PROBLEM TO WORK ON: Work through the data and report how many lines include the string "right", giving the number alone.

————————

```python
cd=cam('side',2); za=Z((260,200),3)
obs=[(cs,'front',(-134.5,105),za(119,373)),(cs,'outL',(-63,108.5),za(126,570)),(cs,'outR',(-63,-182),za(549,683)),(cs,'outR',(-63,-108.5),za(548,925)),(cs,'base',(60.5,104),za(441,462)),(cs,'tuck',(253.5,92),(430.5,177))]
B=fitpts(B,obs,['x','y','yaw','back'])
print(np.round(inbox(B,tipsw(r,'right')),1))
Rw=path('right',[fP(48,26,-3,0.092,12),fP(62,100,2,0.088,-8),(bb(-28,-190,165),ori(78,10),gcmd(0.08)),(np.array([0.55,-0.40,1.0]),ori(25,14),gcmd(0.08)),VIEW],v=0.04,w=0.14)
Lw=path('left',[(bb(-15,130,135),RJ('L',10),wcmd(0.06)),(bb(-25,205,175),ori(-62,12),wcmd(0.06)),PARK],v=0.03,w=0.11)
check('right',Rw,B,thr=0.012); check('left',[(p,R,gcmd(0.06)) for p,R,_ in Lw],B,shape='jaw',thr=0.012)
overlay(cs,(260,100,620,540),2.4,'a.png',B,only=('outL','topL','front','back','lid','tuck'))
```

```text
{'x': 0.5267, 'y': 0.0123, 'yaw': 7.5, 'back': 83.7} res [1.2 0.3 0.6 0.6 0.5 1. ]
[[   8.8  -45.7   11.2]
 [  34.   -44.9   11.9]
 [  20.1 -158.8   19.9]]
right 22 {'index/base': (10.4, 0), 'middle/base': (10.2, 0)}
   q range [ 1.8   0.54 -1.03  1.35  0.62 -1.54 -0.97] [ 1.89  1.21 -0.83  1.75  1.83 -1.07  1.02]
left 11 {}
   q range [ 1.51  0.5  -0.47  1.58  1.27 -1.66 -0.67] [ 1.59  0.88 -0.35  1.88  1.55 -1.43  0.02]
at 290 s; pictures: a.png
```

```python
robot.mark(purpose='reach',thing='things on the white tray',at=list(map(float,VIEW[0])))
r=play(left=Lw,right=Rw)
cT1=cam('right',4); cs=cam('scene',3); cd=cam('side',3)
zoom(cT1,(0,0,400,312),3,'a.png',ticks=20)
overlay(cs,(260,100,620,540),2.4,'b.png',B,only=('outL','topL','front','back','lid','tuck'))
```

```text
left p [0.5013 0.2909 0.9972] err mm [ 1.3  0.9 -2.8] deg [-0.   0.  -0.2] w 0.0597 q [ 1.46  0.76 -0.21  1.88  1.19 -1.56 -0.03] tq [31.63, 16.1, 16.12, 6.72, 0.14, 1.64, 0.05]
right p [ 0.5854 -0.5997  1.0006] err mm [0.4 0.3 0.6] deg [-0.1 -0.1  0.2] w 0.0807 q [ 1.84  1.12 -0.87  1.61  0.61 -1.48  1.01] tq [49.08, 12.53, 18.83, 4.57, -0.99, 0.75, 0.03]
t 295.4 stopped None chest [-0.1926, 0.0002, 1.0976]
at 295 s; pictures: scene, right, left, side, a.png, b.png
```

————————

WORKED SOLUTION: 8